Plato – ever heard of him?
Of course you have. He’s arguably one of the most impactful philosophers who ever lived.
Without getting into the metaphysical weeds, one of his more contested ideas is that the ultimate reality is a realm of ideas, not our realm of concrete things.
We moderns tend to think of concrete things as primary, and ideas as secondary.
Platonism flips that. The idea of the perfect house, horse, pot, or person came first, and the many concrete houses, horses, pots, and people are just copies. Those original perfect ideas are called “Platonic ideals.”
We’ll leave the merits and demerits of Platonism to the philosophers. What we do know is that great leaders, visionaries, and movement-makers operate like cultural Platonists.
Here’s what that means practically…
Imagine a project manager at a large tech company. He’s fixated on shaping his people’s concrete actions. He obsesses over getting them to act a certain way, and he does it by talking to them about actions. Requesting actions. Adjusting actions. Demanding actions. All day long. People do what he tells them to because he’s the boss. But the moment the demands stop, the actions stop. He’s not a cultural platonist.
He tries to change the system’s outputs (actions) at the level of outputs. It works in small pockets but he doesn’t change much in the grand scheme of things.
Imagine a different leader. She’s a team lead at a nonprofit. She wants to drive concrete actions, but she doesn’t do it at the level of actions. She goes up a level. She’s all about beliefs…
Why certain ways of doing things are better than others. What big-picture principles her team is all about. The moral value of the work. Stories about the people helped, the lives changed, the pain healed.
She gets the beliefs right (the ideas) and the right actions naturally follow.
She tries to change the system’s outputs (actions) at the level of inputs: beliefs. And it works.
As Wayne Dyer, known by some as the Father of motivation said, “If you change the way you look at things, the things you look at change.”
Productive thinking is primary. Productive action is a consequence. Good ideas first. Concrete action second. It’s sort of like Platonism.
This week, as the UN marks its 80th anniversary, this idea becomes more urgent.
In New York, global leaders are gathering for what they call “High-level Week” – featuring an “SDG Media Zone,” a “Goals Lounge” for “deep dives into vital issues,” and a Climate Summit where leaders will “present their new national climate action plans.”

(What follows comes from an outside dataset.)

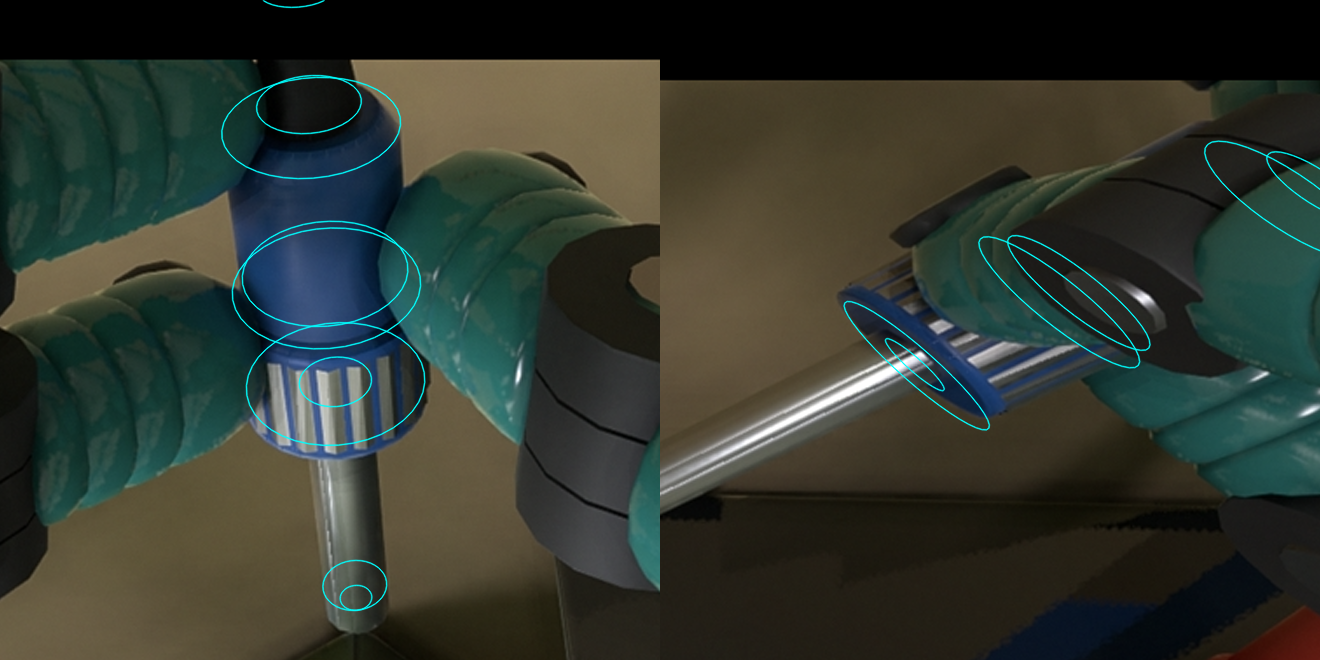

More solutions. More action plans. More commitments.
But the statistics ain’t looking good.
According to the World Economic Forum, “Only 18% of the Sustainable Development Goals (SDGs) are on track, with nearly half progressing too slowly and close to a fifth even regressing.”
After 80 years of this approach, maybe it’s time to ask: are we working at the wrong level entirely?

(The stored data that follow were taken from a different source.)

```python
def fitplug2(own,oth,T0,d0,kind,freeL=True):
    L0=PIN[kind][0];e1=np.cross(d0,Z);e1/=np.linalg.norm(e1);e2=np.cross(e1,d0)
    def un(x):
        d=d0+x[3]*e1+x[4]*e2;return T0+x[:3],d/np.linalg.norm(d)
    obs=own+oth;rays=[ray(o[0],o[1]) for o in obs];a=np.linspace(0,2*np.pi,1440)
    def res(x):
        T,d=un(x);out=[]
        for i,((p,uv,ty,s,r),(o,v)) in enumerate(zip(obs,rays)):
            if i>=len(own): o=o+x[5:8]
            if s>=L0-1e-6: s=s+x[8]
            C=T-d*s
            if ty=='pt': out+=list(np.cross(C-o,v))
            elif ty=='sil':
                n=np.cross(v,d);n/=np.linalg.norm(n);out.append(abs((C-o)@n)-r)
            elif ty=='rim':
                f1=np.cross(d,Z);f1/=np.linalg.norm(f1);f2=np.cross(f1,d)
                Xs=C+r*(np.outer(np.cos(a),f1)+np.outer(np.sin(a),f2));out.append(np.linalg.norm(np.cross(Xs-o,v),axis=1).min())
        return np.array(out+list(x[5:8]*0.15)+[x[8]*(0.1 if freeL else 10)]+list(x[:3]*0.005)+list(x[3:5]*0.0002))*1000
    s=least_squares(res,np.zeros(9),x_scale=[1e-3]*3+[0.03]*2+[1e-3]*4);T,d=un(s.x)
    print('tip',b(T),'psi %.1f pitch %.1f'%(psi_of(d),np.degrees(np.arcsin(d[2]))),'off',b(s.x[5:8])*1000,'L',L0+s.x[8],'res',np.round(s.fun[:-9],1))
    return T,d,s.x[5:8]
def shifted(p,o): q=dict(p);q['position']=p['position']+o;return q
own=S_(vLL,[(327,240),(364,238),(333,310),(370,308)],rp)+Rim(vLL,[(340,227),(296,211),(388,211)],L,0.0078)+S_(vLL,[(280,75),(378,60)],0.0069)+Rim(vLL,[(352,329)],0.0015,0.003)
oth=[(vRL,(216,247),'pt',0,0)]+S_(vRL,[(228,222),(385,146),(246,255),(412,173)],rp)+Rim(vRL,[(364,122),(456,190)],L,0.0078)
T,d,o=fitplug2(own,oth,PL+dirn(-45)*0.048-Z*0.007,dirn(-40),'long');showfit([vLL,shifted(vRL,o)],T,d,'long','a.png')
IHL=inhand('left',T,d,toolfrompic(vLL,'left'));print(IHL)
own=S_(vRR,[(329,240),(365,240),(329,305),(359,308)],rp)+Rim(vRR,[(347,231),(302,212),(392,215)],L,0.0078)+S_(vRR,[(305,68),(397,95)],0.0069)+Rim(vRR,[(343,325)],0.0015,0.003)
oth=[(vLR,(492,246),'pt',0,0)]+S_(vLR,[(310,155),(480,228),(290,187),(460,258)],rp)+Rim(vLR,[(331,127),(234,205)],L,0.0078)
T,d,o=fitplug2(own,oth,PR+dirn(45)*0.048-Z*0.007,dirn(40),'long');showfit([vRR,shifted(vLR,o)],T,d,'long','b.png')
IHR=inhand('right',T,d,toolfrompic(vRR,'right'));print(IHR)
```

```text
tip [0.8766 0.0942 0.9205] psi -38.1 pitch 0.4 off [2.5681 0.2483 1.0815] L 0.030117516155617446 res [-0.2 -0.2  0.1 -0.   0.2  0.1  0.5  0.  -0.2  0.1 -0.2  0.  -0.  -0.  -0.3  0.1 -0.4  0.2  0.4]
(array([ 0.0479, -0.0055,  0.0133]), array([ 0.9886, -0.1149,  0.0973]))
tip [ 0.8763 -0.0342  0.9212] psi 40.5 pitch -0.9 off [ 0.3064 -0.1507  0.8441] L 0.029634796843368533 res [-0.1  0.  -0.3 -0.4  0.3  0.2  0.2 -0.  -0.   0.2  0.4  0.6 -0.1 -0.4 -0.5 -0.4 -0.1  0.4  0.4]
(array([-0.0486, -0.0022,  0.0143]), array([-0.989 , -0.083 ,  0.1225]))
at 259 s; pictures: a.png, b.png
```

These goals tackle wicked, weighty problems. These are complex systems, complex outcomes like systemic inequality, poverty and healthcare.
The question we’re asking is, is the UN operating like an ordinary change-maker or like a cultural platonist?
Are they trying to change action at the level of action? Or are their leaders first examining the beliefs around them and thinking about how to change them in a way that spreads?
We don’t know the answers, but these questions are worth asking.
Eight decades in, perhaps it’s time to think about whether we’ve been focused on the wrong level entirely.
Cultural platonists understand that you can’t institutionalize what hasn’t been internalized.
Gandhi said: “If we could change ourselves, the tendencies in the world would also change. As a man changes his own nature, so does the attitude of the world change towards him.”
Most of us fixate on actions. Few go up a level to think about the beliefs that underpin those actions and how to build systems that amplify different ones. But that’s where the leverage is.
It’s a simple concept. It’s much harder to do.
As everyone is adding more action items this week at the global level, maybe it’s time to go upstream and examine how to change the belief system first.